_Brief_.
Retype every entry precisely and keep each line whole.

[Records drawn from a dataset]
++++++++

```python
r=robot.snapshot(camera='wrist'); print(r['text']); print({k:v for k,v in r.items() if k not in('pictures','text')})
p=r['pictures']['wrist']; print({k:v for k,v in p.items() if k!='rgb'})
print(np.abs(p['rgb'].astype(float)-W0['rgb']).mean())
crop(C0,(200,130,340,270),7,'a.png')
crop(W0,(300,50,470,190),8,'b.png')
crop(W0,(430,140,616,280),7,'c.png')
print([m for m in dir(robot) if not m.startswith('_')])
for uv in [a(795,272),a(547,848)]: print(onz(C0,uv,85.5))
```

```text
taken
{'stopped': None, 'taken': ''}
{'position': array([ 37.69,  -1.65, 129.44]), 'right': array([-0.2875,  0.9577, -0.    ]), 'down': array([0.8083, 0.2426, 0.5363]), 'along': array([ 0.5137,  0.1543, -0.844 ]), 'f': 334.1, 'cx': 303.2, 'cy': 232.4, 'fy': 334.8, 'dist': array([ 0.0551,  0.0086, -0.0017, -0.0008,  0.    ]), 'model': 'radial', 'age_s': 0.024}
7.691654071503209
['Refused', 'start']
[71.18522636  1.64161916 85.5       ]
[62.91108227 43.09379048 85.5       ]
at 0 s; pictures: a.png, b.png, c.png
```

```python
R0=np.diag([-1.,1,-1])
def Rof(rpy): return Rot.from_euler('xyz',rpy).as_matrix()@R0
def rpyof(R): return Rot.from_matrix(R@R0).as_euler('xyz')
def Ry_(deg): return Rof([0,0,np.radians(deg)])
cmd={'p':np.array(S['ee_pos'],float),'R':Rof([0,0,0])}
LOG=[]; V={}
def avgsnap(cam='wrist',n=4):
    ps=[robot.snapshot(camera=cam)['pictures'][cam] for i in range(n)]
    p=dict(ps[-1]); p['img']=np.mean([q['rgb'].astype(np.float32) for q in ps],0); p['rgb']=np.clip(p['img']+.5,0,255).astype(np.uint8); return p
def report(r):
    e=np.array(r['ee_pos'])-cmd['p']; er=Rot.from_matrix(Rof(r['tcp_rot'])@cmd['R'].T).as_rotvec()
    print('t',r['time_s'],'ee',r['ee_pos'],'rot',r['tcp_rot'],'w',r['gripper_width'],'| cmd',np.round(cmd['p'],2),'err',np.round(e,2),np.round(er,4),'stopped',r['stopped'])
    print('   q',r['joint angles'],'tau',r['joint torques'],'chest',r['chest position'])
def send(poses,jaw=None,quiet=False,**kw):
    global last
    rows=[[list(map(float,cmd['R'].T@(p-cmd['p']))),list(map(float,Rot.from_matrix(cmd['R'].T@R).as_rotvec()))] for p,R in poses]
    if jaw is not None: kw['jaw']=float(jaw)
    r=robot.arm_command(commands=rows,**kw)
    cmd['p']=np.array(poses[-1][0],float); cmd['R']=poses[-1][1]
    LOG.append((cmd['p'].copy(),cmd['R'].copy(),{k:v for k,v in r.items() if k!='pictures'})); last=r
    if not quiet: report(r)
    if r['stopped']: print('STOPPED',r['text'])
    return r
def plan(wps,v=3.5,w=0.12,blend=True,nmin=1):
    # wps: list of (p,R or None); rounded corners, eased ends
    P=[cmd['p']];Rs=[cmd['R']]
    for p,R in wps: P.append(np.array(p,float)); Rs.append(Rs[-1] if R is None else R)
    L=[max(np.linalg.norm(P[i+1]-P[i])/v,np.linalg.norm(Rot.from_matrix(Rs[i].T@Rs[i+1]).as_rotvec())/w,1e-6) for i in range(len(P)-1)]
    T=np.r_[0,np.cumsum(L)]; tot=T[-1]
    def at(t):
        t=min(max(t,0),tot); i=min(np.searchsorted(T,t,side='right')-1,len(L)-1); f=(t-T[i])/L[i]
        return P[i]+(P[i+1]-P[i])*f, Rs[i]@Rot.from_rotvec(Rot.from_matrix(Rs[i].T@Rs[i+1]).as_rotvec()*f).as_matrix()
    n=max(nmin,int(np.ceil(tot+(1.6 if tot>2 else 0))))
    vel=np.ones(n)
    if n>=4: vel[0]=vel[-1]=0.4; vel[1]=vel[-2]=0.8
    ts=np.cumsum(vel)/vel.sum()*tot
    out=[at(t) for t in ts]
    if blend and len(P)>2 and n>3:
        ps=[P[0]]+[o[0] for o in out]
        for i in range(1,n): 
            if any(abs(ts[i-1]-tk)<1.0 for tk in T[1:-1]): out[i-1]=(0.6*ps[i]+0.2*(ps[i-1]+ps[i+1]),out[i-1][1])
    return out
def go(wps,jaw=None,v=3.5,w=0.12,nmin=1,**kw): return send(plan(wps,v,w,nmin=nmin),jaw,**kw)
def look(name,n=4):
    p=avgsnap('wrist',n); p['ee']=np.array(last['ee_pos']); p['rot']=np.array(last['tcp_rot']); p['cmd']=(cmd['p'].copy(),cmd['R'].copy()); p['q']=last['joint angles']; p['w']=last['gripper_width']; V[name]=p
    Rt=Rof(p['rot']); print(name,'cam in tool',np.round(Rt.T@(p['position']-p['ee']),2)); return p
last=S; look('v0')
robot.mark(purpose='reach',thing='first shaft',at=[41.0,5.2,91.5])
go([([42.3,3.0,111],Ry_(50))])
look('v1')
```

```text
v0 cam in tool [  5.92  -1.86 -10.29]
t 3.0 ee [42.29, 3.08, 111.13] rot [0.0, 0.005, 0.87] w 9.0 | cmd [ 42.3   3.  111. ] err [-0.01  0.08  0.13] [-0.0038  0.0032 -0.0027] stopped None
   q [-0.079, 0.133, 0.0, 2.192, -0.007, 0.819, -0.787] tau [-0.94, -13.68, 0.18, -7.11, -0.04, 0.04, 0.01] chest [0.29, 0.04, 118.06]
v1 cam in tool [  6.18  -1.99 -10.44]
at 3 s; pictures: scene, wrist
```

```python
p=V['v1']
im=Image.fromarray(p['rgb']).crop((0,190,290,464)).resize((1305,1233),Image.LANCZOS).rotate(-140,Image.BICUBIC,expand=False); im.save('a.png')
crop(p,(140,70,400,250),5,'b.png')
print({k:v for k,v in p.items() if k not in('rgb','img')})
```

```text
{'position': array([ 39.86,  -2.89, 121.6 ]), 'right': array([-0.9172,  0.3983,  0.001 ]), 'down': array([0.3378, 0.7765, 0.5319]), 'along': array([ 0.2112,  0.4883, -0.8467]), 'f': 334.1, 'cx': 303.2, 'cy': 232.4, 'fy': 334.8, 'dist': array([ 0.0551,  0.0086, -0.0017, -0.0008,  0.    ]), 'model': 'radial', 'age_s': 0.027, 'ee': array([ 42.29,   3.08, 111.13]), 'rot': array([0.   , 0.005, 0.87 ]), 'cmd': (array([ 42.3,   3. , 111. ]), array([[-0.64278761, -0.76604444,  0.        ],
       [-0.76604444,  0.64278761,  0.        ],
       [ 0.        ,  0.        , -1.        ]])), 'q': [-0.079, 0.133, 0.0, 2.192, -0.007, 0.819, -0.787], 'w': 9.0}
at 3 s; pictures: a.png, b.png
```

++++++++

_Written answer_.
```python
r=robot.snapshot(camera='wrist'); print(r['text']); print({k:v for k,v in r.items() if k not in('pictures','text')})
p=r['pictures']['wrist']; print({k:v for k,v in p.items() if k!='rgb'})
print(np.abs(p['rgb'].astype(float)-W0['rgb']).mean())
crop(C0,(200,130,340,270),7,'a.png')
crop(W0,(300,50,470,190),8,'b.png')
crop(W0,(430,140,616,280),7,'c.png')
print([m for m in dir(robot) if not m.startswith('_')])
for uv in [a(795,272),a(547,848)]: print(onz(C0,uv,85.5))
```

```text
taken
{'stopped': None, 'taken': ''}
{'position': array([ 37.69,  -1.65, 129.44]), 'right': array([-0.2875,  0.9577, -0.    ]), 'down': array([0.8083, 0.2426, 0.5363]), 'along': array([ 0.5137,  0.1543, -0.844 ]), 'f': 334.1, 'cx': 303.2, 'cy': 232.4, 'fy': 334.8, 'dist': array([ 0.0551,  0.0086, -0.0017, -0.0008,  0.    ]), 'model': 'radial', 'age_s': 0.024}
7.691654071503209
['Refused', 'start']
[71.18522636  1.64161916 85.5       ]
[62.91108227 43.09379048 85.5       ]
at 0 s; pictures: a.png, b.png, c.png
```

```python
R0=np.diag([-1.,1,-1])
def Rof(rpy): return Rot.from_euler('xyz',rpy).as_matrix()@R0
def rpyof(R): return Rot.from_matrix(R@R0).as_euler('xyz')
def Ry_(deg): return Rof([0,0,np.radians(deg)])
cmd={'p':np.array(S['ee_pos'],float),'R':Rof([0,0,0])}
LOG=[]; V={}
def avgsnap(cam='wrist',n=4):
    ps=[robot.snapshot(camera=cam)['pictures'][cam] for i in range(n)]
    p=dict(ps[-1]); p['img']=np.mean([q['rgb'].astype(np.float32) for q in ps],0); p['rgb']=np.clip(p['img']+.5,0,255).astype(np.uint8); return p
def report(r):
    e=np.array(r['ee_pos'])-cmd['p']; er=Rot.from_matrix(Rof(r['tcp_rot'])@cmd['R'].T).as_rotvec()
    print('t',r['time_s'],'ee',r['ee_pos'],'rot',r['tcp_rot'],'w',r['gripper_width'],'| cmd',np.round(cmd['p'],2),'err',np.round(e,2),np.round(er,4),'stopped',r['stopped'])
    print('   q',r['joint angles'],'tau',r['joint torques'],'chest',r['chest position'])
def send(poses,jaw=None,quiet=False,**kw):
    global last
    rows=[[list(map(float,cmd['R'].T@(p-cmd['p']))),list(map(float,Rot.from_matrix(cmd['R'].T@R).as_rotvec()))] for p,R in poses]
    if jaw is not None: kw['jaw']=float(jaw)
    r=robot.arm_command(commands=rows,**kw)
    cmd['p']=np.array(poses[-1][0],float); cmd['R']=poses[-1][1]
    LOG.append((cmd['p'].copy(),cmd['R'].copy(),{k:v for k,v in r.items() if k!='pictures'})); last=r
    if not quiet: report(r)
    if r['stopped']: print('STOPPED',r['text'])
    return r
def plan(wps,v=3.5,w=0.12,blend=True,nmin=1):
    # wps: list of (p,R or None); rounded corners, eased ends
    P=[cmd['p']];Rs=[cmd['R']]
    for p,R in wps: P.append(np.array(p,float)); Rs.append(Rs[-1] if R is None else R)
    L=[max(np.linalg.norm(P[i+1]-P[i])/v,np.linalg.norm(Rot.from_matrix(Rs[i].T@Rs[i+1]).as_rotvec())/w,1e-6) for i in range(len(P)-1)]
    T=np.r_[0,np.cumsum(L)]; tot=T[-1]
    def at(t):
        t=min(max(t,0),tot); i=min(np.searchsorted(T,t,side='right')-1,len(L)-1); f=(t-T[i])/L[i]
        return P[i]+(P[i+1]-P[i])*f, Rs[i]@Rot.from_rotvec(Rot.from_matrix(Rs[i].T@Rs[i+1]).as_rotvec()*f).as_matrix()
    n=max(nmin,int(np.ceil(tot+(1.6 if tot>2 else 0))))
    vel=np.ones(n)
    if n>=4: vel[0]=vel[-1]=0.4; vel[1]=vel[-2]=0.8
    ts=np.cumsum(vel)/vel.sum()*tot
    out=[at(t) for t in ts]
    if blend and len(P)>2 and n>3:
        ps=[P[0]]+[o[0] for o in out]
        for i in range(1,n): 
            if any(abs(ts[i-1]-tk)<1.0 for tk in T[1:-1]): out[i-1]=(0.6*ps[i]+0.2*(ps[i-1]+ps[i+1]),out[i-1][1])
    return out
def go(wps,jaw=None,v=3.5,w=0.12,nmin=1,**kw): return send(plan(wps,v,w,nmin=nmin),jaw,**kw)
def look(name,n=4):
    p=avgsnap('wrist',n); p['ee']=np.array(last['ee_pos']); p['rot']=np.array(last['tcp_rot']); p['cmd']=(cmd['p'].copy(),cmd['R'].copy()); p['q']=last['joint angles']; p['w']=last['gripper_width']; V[name]=p
    Rt=Rof(p['rot']); print(name,'cam in tool',np.round(Rt.T@(p['position']-p['ee']),2)); return p
last=S; look('v0')
robot.mark(purpose='reach',thing='first shaft',at=[41.0,5.2,91.5])
go([([42.3,3.0,111],Ry_(50))])
look('v1')
```

```text
v0 cam in tool [  5.92  -1.86 -10.29]
t 3.0 ee [42.29, 3.08, 111.13] rot [0.0, 0.005, 0.87] w 9.0 | cmd [ 42.3   3.  111. ] err [-0.01  0.08  0.13] [-0.0038  0.0032 -0.0027] stopped None
   q [-0.079, 0.133, 0.0, 2.192, -0.007, 0.819, -0.787] tau [-0.94, -13.68, 0.18, -7.11, -0.04, 0.04, 0.01] chest [0.29, 0.04, 118.06]
v1 cam in tool [  6.18  -1.99 -10.44]
at 3 s; pictures: scene, wrist
```

```python
p=V['v1']
im=Image.fromarray(p['rgb']).crop((0,190,290,464)).resize((1305,1233),Image.LANCZOS).rotate(-140,Image.BICUBIC,expand=False); im.save('a.png')
crop(p,(140,70,400,250),5,'b.png')
print({k:v for k,v in p.items() if k not in('rgb','img')})
```

```text
{'position': array([ 39.86,  -2.89, 121.6 ]), 'right': array([-0.9172,  0.3983,  0.001 ]), 'down': array([0.3378, 0.7765, 0.5319]), 'along': array([ 0.2112,  0.4883, -0.8467]), 'f': 334.1, 'cx': 303.2, 'cy': 232.4, 'fy': 334.8, 'dist': array([ 0.0551,  0.0086, -0.0017, -0.0008,  0.    ]), 'model': 'radial', 'age_s': 0.027, 'ee': array([ 42.29,   3.08, 111.13]), 'rot': array([0.   , 0.005, 0.87 ]), 'cmd': (array([ 42.3,   3. , 111. ]), array([[-0.64278761, -0.76604444,  0.        ],
       [-0.76604444,  0.64278761,  0.        ],
       [ 0.        ,  0.        , -1.        ]])), 'q': [-0.079, 0.133, 0.0, 2.192, -0.007, 0.819, -0.787], 'w': 9.0}
at 3 s; pictures: a.png, b.png
```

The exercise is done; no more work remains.